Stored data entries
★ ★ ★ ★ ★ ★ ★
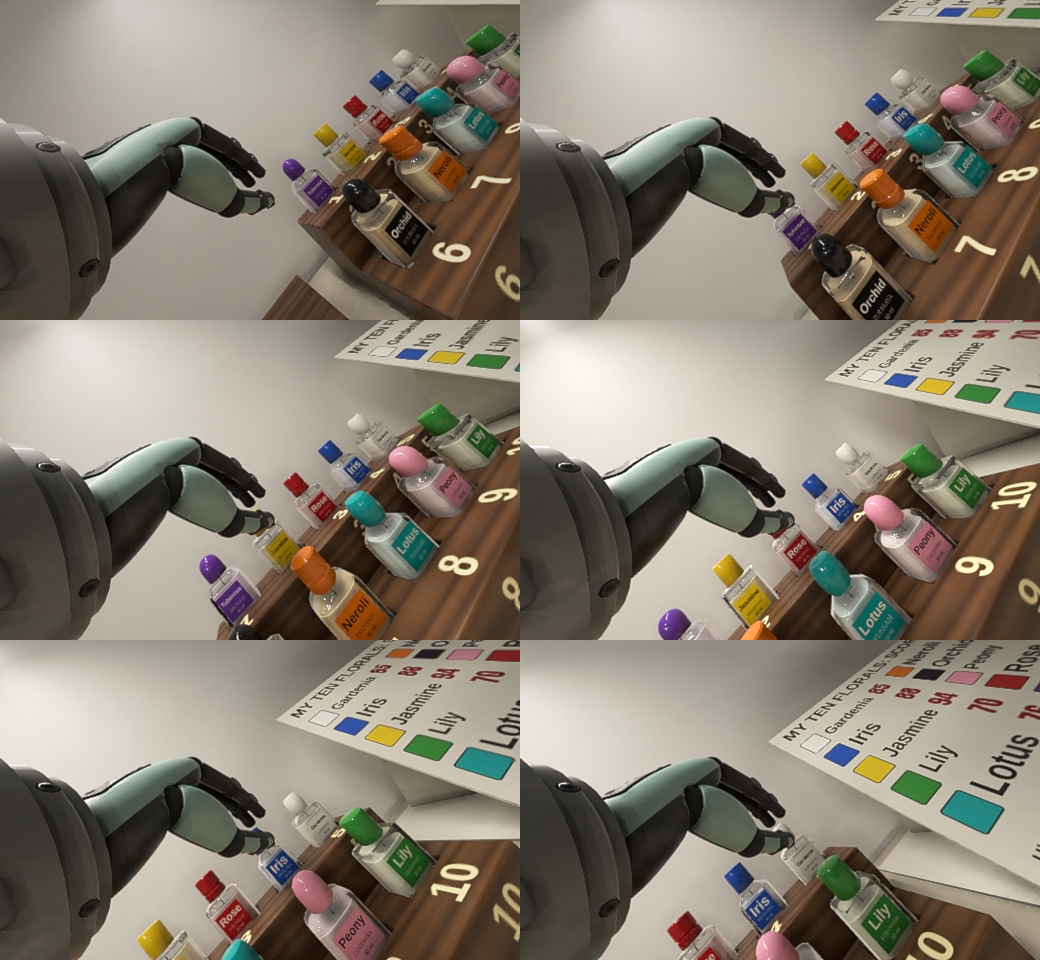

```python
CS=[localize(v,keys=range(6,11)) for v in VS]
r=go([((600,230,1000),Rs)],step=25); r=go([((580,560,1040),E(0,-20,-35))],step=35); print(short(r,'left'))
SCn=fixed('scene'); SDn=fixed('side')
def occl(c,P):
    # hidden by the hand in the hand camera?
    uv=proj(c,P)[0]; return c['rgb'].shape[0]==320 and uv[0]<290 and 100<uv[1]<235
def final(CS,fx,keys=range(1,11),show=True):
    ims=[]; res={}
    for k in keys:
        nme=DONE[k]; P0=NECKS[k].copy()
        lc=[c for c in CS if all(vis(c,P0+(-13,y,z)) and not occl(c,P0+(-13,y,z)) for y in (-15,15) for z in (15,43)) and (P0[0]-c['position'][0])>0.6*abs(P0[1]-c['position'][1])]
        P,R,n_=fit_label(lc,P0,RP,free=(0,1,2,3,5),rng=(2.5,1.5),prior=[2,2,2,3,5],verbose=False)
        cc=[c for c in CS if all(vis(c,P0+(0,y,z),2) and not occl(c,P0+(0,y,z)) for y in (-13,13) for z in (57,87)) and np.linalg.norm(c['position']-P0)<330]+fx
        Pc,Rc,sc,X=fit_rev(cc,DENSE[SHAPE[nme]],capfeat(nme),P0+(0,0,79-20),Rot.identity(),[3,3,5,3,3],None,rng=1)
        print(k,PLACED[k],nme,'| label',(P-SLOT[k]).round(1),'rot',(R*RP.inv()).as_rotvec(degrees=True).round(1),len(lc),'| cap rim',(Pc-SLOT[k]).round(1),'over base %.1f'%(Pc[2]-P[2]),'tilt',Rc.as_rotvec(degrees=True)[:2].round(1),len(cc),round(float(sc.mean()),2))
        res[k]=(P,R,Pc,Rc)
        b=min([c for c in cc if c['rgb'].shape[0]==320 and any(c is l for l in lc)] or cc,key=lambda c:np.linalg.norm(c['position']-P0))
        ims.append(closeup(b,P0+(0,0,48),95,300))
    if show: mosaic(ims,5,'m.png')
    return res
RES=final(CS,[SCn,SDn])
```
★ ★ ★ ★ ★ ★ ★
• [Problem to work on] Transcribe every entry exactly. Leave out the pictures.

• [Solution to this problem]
```python
CS=[localize(v,keys=range(6,11)) for v in VS]
r=go([((600,230,1000),Rs)],step=25); r=go([((580,560,1040),E(0,-20,-35))],step=35); print(short(r,'left'))
SCn=fixed('scene'); SDn=fixed('side')
def occl(c,P):
    # hidden by the hand in the hand camera?
    uv=proj(c,P)[0]; return c['rgb'].shape[0]==320 and uv[0]<290 and 100<uv[1]<235
def final(CS,fx,keys=range(1,11),show=True):
    ims=[]; res={}
    for k in keys:
        nme=DONE[k]; P0=NECKS[k].copy()
        lc=[c for c in CS if all(vis(c,P0+(-13,y,z)) and not occl(c,P0+(-13,y,z)) for y in (-15,15) for z in (15,43)) and (P0[0]-c['position'][0])>0.6*abs(P0[1]-c['position'][1])]
        P,R,n_=fit_label(lc,P0,RP,free=(0,1,2,3,5),rng=(2.5,1.5),prior=[2,2,2,3,5],verbose=False)
        cc=[c for c in CS if all(vis(c,P0+(0,y,z),2) and not occl(c,P0+(0,y,z)) for y in (-13,13) for z in (57,87)) and np.linalg.norm(c['position']-P0)<330]+fx
        Pc,Rc,sc,X=fit_rev(cc,DENSE[SHAPE[nme]],capfeat(nme),P0+(0,0,79-20),Rot.identity(),[3,3,5,3,3],None,rng=1)
        print(k,PLACED[k],nme,'| label',(P-SLOT[k]).round(1),'rot',(R*RP.inv()).as_rotvec(degrees=True).round(1),len(lc),'| cap rim',(Pc-SLOT[k]).round(1),'over base %.1f'%(Pc[2]-P[2]),'tilt',Rc.as_rotvec(degrees=True)[:2].round(1),len(cc),round(float(sc.mean()),2))
        res[k]=(P,R,Pc,Rc)
        b=min([c for c in cc if c['rgb'].shape[0]==320 and any(c is l for l in lc)] or cc,key=lambda c:np.linalg.norm(c['position']-P0))
        ims.append(closeup(b,P0+(0,0,48),95,300))
    if show: mosaic(ims,5,'m.png')
    return res
RES=final(CS,[SCn,SDn])
```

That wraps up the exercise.